Tous les philosophes s’accordent à définir Dieu comme le Tout Autre , et donc comme l’Inconnaissable. Pascal disait : « S’il y a un Dieu, il est infiniment incompréhensible, et nous ne pouvons connaître ce qu’il est ». Assurément nous pouvons seulement connaître ce qu’Il est par rapport à nous, ou plus exactement ce que nous sommes par rapport à Lui. Nous ne pouvons rien connaître de son essence. Nous pouvons seulement affirmer qu’Il existe, car sans Lui le monde serait impensable. Mais il est vrai de maintenir que « l’Inconnaissable » est le seul nom divin. S. Albert le Grand disait Dieu : « innommable ».

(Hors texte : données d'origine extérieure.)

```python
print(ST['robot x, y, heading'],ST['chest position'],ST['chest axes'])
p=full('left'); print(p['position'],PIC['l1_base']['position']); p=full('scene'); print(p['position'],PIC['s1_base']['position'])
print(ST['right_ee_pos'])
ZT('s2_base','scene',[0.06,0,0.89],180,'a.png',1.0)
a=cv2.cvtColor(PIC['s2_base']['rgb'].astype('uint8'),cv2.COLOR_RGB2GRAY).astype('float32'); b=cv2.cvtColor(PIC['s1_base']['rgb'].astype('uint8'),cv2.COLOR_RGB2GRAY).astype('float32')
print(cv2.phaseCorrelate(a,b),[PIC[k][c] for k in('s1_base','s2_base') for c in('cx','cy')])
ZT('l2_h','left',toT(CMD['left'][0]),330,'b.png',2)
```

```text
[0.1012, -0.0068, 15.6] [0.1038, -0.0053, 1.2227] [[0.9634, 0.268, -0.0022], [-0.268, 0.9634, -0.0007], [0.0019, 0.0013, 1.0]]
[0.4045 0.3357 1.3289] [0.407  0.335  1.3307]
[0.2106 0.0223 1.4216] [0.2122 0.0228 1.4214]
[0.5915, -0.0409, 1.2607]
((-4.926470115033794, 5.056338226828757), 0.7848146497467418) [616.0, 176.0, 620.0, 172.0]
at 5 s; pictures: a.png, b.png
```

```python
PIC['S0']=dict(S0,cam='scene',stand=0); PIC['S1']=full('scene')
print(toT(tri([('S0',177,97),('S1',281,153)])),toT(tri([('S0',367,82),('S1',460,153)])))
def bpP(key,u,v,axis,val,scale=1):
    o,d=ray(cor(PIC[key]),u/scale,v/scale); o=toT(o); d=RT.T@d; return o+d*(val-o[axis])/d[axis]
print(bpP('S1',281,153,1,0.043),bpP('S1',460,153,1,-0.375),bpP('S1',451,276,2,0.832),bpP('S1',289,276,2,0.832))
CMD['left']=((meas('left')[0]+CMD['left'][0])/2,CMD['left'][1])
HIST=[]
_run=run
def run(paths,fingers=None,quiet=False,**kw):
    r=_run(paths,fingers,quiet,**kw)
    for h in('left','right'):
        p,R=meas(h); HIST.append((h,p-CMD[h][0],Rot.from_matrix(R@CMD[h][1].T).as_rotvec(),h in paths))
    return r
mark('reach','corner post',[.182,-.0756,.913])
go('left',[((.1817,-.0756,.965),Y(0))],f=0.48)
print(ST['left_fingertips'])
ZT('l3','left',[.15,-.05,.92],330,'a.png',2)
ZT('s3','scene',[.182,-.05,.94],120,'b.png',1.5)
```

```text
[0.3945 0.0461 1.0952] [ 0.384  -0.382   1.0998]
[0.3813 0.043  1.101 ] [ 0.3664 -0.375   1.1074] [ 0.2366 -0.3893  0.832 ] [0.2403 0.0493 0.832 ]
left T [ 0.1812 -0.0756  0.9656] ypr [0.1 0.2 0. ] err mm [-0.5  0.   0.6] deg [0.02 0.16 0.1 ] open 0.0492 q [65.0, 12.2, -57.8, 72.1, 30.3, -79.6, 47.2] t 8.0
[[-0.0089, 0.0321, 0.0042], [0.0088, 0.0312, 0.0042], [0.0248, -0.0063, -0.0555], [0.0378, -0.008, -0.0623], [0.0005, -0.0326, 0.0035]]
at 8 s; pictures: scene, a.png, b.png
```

Nous ne pourrons connaître Dieu que s’il veut bien se faire connaître à nous, lever le voile, se « révéler », nous parler. À l’opposé de Vigny maudissant « le silence éternel de la divinité », j’ai foi en un Dieu qui m’a parlé et continue de me parler. Telle est l’affirmation la plus audacieuse et la plus certaine du chrétien.
Comment Dieu parle-t-il ? Où pouvons-nous entendre cette Parole ? La Parole de Dieu est bien différente de toute parole humaine en ce qu’elle est efficace, en ce qu’elle réalise ce qu’elle dit. Malheureusement (ou heureusement !) nos paroles ne changent pas le cours des choses. Il en est tout autrement de la Parole de Dieu dont la Bible nous dit : « Dixit, et facta sunt. » Dieu va donc nous parler par des actes, par des faits, par des événements.
La création est la première parole de Dieu, une parole éternelle de Dieu. « Le monde est un signe par lequel Dieu nous fait signe. À travers l’univers, Dieu même se révèle et transparaît ». Mais surtout Dieu a parlé historiquement. Dieu est intervenu dans les événements de l’histoire humaine. Il a joué un rôle d’acteur, d’agent, dans l’histoire d’Israël, jusqu’au jour où la Parole même de Dieu a pris chair en Jésus de Nazareth, et où nous avons entendu de nos oreilles, vu de nos yeux, palpé de nos mains la Parole de vie.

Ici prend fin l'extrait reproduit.